In addition to the other information set forth in this Quarterly Report on Form 10-Q, you should carefully consider the factors discussed in Part I, Item 1A - “Risk Factors,” in our Annual Report on Form 10-K for the year ended December 31, 2016, which could materially affect our business, financial condition or future results.
As of the date of this Quarterly Report on Form 10-Q, there have been no material changes with respect to the Company’s risk factors previously disclosed on Form 10-K for the year ended December 31, 2016, except as described below with respect to our pending acquisition of Neff Corporation (the “Neff Acquisition”).
The Neff Acquisition is subject to closing conditions, including certain conditions that may not be satisfied, and it may not be completed on a timely basis, or at all. Failure to complete the Neff Acquisition could have material and adverse effects on our business and financial condition.
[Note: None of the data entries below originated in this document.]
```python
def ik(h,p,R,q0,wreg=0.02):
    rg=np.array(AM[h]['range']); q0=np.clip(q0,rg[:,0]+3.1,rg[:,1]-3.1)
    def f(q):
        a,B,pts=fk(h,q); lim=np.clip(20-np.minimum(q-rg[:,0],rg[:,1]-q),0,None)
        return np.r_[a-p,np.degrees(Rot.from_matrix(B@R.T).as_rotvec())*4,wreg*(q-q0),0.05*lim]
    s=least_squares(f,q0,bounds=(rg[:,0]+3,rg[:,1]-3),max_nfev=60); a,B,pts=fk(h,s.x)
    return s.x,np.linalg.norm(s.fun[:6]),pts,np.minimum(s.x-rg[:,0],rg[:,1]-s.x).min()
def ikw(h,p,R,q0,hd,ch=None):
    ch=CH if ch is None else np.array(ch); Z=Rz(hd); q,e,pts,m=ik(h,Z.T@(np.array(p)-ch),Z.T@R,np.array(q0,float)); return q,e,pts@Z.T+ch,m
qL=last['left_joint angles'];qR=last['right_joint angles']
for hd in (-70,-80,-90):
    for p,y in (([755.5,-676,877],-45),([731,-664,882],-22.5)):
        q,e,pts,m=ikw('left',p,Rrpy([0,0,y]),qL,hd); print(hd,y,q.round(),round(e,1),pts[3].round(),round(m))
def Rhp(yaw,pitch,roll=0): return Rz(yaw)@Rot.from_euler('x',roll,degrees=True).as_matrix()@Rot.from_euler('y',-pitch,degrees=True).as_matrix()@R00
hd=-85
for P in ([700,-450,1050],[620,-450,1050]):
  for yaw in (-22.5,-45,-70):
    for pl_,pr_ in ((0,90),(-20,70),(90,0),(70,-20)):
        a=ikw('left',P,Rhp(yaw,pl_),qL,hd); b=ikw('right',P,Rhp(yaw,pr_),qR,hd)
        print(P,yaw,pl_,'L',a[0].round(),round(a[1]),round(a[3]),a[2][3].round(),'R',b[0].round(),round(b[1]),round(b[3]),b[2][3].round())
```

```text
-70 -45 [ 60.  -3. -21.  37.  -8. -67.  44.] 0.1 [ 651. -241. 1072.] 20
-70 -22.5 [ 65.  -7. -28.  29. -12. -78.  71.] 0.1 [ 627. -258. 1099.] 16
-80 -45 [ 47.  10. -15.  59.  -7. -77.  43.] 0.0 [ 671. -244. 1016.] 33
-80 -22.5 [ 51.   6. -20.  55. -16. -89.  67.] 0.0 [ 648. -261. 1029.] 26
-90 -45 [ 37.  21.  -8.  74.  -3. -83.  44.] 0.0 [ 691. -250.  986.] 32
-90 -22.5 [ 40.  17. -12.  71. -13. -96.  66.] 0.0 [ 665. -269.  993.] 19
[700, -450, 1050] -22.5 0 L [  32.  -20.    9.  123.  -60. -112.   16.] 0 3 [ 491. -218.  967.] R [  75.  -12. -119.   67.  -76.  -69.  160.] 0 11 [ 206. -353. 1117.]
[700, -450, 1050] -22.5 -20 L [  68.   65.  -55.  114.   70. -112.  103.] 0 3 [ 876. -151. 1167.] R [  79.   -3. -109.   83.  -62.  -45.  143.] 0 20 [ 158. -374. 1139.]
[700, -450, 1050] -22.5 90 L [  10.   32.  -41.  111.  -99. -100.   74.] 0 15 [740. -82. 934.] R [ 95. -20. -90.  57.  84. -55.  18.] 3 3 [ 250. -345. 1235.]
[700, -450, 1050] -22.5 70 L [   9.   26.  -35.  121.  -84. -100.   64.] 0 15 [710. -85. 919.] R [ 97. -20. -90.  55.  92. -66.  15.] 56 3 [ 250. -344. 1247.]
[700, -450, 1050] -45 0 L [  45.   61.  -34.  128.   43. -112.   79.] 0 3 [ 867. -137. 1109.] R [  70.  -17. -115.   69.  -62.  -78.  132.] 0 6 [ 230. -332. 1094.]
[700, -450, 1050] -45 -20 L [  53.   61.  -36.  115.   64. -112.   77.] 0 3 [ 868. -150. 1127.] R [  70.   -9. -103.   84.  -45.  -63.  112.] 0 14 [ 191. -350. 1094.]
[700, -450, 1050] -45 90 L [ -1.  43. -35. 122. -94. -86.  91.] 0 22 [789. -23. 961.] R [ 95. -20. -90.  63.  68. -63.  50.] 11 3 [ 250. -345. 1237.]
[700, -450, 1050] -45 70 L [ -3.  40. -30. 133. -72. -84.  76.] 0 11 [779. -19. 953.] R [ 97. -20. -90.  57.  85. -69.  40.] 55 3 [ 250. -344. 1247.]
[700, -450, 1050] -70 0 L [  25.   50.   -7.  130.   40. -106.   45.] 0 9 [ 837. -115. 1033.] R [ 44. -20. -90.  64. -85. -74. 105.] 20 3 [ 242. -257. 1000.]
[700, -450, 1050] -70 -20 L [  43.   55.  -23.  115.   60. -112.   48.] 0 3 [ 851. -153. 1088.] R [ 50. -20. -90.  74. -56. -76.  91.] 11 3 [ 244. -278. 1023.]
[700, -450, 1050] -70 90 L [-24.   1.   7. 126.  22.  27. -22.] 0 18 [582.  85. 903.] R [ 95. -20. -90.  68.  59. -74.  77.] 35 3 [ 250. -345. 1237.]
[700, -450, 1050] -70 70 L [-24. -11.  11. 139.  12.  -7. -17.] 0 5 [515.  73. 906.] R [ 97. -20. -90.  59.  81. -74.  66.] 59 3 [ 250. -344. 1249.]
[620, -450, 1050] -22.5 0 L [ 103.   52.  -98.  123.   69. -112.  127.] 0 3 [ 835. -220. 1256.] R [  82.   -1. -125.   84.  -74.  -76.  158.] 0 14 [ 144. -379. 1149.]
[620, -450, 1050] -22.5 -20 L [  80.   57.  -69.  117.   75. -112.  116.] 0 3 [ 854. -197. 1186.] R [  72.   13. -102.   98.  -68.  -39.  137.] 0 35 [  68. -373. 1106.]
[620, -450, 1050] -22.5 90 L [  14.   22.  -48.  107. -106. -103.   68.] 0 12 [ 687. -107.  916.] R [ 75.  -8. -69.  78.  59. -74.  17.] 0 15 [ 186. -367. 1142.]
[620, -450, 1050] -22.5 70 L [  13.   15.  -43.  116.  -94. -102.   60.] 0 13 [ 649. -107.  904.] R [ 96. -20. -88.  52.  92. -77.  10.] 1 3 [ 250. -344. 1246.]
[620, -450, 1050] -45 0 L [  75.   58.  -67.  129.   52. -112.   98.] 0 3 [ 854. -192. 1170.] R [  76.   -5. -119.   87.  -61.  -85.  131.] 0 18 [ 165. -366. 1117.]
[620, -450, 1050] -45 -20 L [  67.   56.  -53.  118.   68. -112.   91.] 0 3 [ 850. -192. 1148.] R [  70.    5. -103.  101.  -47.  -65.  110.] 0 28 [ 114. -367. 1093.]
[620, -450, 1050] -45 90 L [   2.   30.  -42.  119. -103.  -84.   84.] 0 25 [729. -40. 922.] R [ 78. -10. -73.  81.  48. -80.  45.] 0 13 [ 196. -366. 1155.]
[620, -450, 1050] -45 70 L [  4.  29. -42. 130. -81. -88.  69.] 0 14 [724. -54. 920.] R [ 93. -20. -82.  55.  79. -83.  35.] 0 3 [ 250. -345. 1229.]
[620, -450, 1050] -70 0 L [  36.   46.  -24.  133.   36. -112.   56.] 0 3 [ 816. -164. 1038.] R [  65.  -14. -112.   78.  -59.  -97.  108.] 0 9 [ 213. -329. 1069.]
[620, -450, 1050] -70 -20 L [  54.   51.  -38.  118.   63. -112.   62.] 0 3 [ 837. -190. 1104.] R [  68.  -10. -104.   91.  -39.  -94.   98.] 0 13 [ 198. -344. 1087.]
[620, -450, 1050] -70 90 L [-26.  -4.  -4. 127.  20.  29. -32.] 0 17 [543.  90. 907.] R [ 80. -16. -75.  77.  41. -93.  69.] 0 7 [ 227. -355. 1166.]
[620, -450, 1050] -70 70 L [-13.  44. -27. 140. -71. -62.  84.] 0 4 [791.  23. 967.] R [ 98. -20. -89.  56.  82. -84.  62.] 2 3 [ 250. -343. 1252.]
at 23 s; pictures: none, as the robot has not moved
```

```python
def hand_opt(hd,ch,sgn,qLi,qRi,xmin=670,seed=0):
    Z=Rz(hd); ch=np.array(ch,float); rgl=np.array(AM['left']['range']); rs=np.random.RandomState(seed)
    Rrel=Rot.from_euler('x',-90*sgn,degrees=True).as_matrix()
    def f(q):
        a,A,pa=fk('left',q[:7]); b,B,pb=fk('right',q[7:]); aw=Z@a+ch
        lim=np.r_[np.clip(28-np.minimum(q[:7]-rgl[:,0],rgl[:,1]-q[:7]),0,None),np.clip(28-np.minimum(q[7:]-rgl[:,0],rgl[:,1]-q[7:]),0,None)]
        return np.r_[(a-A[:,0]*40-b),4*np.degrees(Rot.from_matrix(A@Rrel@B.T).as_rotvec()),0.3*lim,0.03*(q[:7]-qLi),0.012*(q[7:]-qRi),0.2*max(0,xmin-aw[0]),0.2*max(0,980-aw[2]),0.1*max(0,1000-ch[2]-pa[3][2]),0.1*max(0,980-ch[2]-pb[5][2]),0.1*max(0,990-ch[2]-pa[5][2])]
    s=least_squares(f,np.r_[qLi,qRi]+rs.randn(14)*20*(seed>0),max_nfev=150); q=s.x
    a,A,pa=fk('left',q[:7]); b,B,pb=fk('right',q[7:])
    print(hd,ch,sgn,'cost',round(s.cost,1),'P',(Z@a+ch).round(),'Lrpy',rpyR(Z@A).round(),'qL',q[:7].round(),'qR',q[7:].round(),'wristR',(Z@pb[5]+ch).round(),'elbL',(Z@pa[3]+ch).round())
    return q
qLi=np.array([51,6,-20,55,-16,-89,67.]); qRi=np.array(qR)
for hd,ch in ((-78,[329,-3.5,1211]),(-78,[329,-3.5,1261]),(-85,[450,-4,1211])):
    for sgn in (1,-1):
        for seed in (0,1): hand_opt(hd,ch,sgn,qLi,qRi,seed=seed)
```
On July 14, 2017, we entered into the Merger Agreement in connection with the Neff Acquisition. The completion of the Neff Acquisition is subject to a number of conditions, including the receipt of anti-trust clearance under the Hart-Scott-Rodino Act, which make both the completion and the timing of completion of the Neff Acquisition uncertain. Also, either we or Neff may terminate the Merger Agreement if the Neff Acquisition has not been completed by the termination date (subject to extension under certain circumstances), unless the failure of the Neff Acquisition to be completed has resulted from the failure of the party seeking to terminate the Merger Agreement to perform its obligations. The Merger Agreement may also be terminated by us if there is an event or circumstance having a material adverse effect on the business of Neff and its subsidiaries or, under circumstances by us or Neff in the event a competitive proposal is received by Neff that the Neff board determines to be superior. The Merger Agreement provides for a 37 day “go-shop” period, which expires on August 20, 2017, during which Neff is entitled to solicit other offers.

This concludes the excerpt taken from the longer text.